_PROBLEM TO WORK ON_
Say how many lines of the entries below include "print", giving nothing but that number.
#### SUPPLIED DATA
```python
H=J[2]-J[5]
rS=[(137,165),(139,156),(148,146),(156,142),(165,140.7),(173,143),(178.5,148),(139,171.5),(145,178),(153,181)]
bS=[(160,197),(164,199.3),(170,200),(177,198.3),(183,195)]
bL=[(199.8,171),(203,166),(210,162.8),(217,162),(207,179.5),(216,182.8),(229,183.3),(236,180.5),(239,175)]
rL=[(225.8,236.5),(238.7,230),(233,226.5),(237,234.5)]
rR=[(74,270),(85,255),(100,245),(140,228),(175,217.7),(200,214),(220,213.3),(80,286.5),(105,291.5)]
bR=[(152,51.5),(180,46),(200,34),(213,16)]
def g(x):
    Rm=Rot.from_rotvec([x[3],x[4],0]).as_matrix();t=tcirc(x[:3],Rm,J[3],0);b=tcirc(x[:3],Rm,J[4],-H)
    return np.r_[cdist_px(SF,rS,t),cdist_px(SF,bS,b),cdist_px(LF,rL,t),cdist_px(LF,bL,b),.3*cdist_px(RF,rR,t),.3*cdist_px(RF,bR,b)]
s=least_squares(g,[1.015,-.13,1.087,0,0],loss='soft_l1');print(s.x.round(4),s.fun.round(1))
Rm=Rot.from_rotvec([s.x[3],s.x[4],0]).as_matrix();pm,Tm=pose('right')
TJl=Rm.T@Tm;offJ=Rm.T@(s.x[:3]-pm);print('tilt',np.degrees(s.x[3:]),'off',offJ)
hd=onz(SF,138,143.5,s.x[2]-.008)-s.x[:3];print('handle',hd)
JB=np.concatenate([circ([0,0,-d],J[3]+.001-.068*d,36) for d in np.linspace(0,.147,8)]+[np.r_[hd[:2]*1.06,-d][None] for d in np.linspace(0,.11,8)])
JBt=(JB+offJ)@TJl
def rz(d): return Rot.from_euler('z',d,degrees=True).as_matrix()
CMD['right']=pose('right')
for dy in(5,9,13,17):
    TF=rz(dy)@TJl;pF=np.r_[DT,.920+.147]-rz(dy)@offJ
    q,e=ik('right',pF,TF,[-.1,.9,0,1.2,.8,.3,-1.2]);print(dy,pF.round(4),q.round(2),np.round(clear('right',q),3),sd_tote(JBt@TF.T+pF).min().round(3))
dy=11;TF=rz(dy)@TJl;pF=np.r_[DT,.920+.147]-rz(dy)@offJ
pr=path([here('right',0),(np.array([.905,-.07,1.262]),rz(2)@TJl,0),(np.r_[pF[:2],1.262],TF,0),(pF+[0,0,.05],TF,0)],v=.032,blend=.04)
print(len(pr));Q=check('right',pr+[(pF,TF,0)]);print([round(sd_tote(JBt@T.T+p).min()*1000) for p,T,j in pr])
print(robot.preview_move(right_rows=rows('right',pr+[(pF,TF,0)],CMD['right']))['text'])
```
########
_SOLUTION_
6